For most south pacific islands there are few problems more urgent than diabetes. But what risks are acceptable in the search for a solution? Cook Islanders are agonizing over that question as they consider whether to allow a New Zealand biotechnology company to test a controversial treatment in their country.
The Auckland-based Diatranz Ltd. believes it may be possible to cure diabetes by xenotransplantation-transferring living animal tissue to humans. With approval from the Cook Islands government, it plans to inject insulin-producing pig cells into 24 volunteers with type 2 (non-insulin-dependent) diabetes, an obesity-triggered disorder in which the body is unable to process sugars. The disease can lead to blindness, kidney failure and heart disease. "Plain humanity dictates that we do more than we're doing at the moment," says Diatranz medical director Bob Elliott. With diabetes prevalence as high as 40% in parts of the Pacific, "the disease is totally out of hand and orthodox treatment isn't working."

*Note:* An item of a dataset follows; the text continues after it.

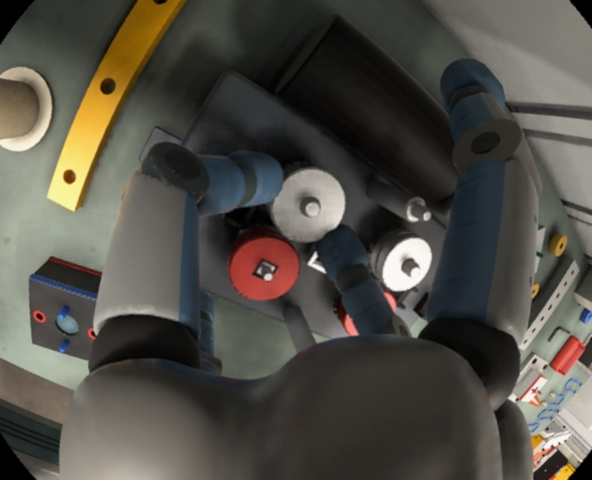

The proposal has met with strong opposition, not least from the New Zealand government, which last year rejected a request from Diatranz to conduct a similar trial on New Zealanders with type 1 (insulin-dependent) diabetes. The main reason it gave for the rejection was chilling: on advice from gene technology experts, the country's director-general of health, Karen Poutasi, said she couldn't dismiss the possibility that the procedure could cause an hiv-like retrovirus to leap the species barrier and infect human patients. Poutasi invoked "the precautionary principle," vetoing the therapy while any doubts remained about its risks.
Diatranz didn't give up. After a sympathetic approach last year from Cook Islands politician Joe Williams, it applied to the Robert Woonton-led government to conduct the experiment at Rarotonga Hospital. Woonton agreed "in principle," but last month the government began consulting members of the public and international experts, some of whom oppose the trial. The Cook Islands "do not have appropriate regulatory authorities ... to safeguard the patients," said Tony d'Apice, head of the Montreal-based International Xenotransplantation Association. The country was probably an attractive host for such a trial, he added, "precisely because they do not have such safeguards." Paul Zimmet, director of the International Diabetes Institute in Melbourne and a former student of Diatranz's Elliott, says that for physiological reasons, "I don't think it's entirely appropriate that this procedure be used for type 2 diabetes," which he says is best managed through diet and exercise.
Elliott says most opposition to the trial is based on "irrational and irresponsible fear." Concerns about a pig-to-human viral transfer may have been valid five years ago, he says, but research has since allayed them. As for doubts about safeguards, Diatranz would pay for an independent monitor for the trial. "We're taking a very responsible attitude. We're not prepared to take any shortcuts," says Elliott, who believes diabetics will be "queuing up" to take part. The Cooks must now balance their hopes for a potential cure against the fear of a new disease.